В конце улицы густая тень кончилась, и он вышел на яркий солнечный свет. Перед ним лежали холмы Буды, Рыбацкий бастион, собор Матьяша, а еще дальше, справа, река разбивалась о нос острова Маргит, выплескивая тонны воды под пролеты моста. Прогулочные катера, надраенные до блеска, излучающие карнавальный дух, унизывали оба берега, рекламируя поездки в Вишеград и Эстергом, некоторые предлагали обильные ужины и даже эротические шоу, как будто, наблюдая за русской или румынской девчонкой-подростком, виляющей бедрами в такт записанным на магнитофонную ленту цыганским скрипкам, можно было постичь самый дух старинной венгерской романтики.
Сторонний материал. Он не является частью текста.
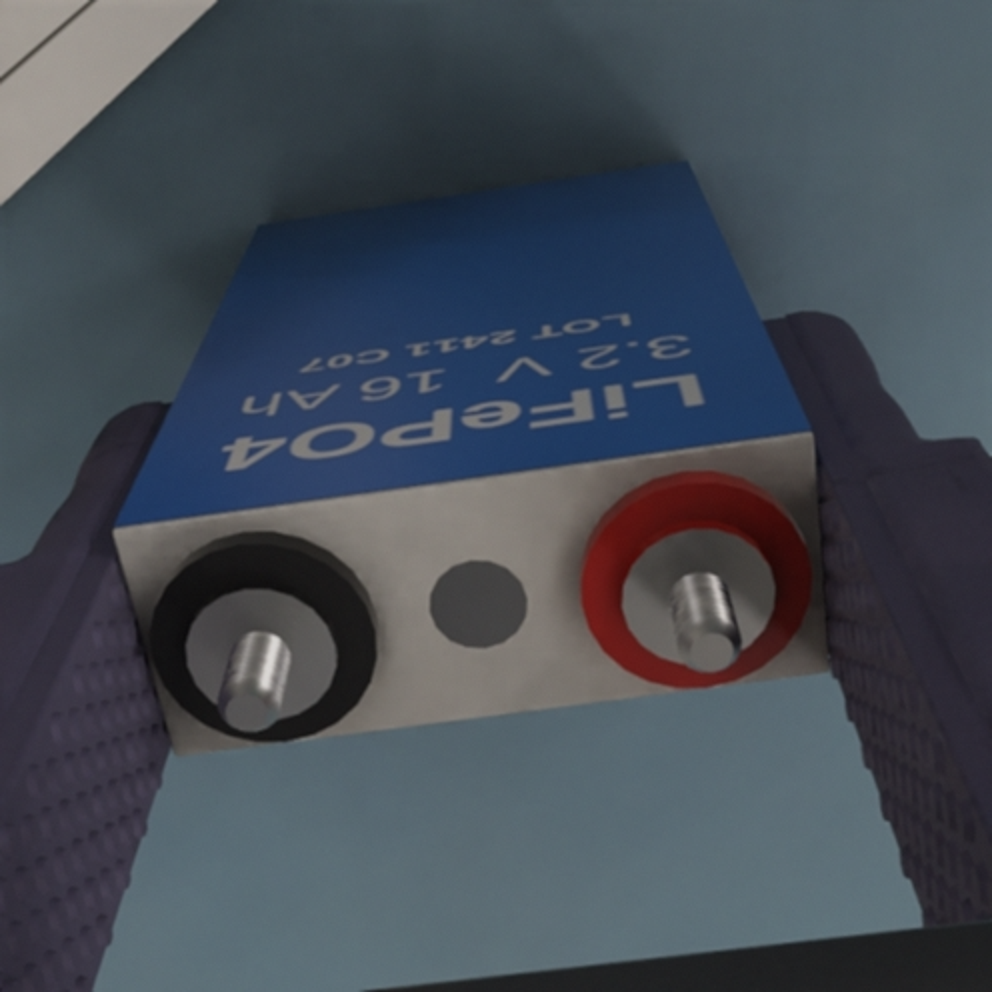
Жилой дом на набережной Сечени облачился в новую ливрею из бледно-зеленой краски, хотя впечатление было подпорчено каким-то граффитистом, который украсил одну из стен здания неразборчивыми красными каракулями. Ласло подошел к тяжелой двустворчатой двери и стал читать таблички рядом с кнопками звонков: «Биндер», «Шерфлек», «Костка», «Доктор Кёниг». В девяносто первом он нашел среди этих фамилий по крайней мере одну, которую, как ему показалось, он узнал; теперь же не было и ее, хотя он никак не мог отделаться от чувства, что, посмотри он еще раз, протри глаза и приглядись повнимательнее, он нашел бы табличку с фамилией ЛАЗАР, нажат бы полустертую кнопку и поднялся в старую квартиру, где его отец слушает по радио спортивные новости, мать раскатывает в ладонях жгут теста для клецок, Янош вычесывает свалявшуюся шерсть из шкуры пса Тото, а тетя Габи — какая у нее была пышная грудь! — жалуется, что вены у нее на ногах стали толще шнурков, и — Андраш, послушай, Андраш, нет ли у тебя какого-нибудь чудесного крема? Ты ведь вроде собираешься стать доктором?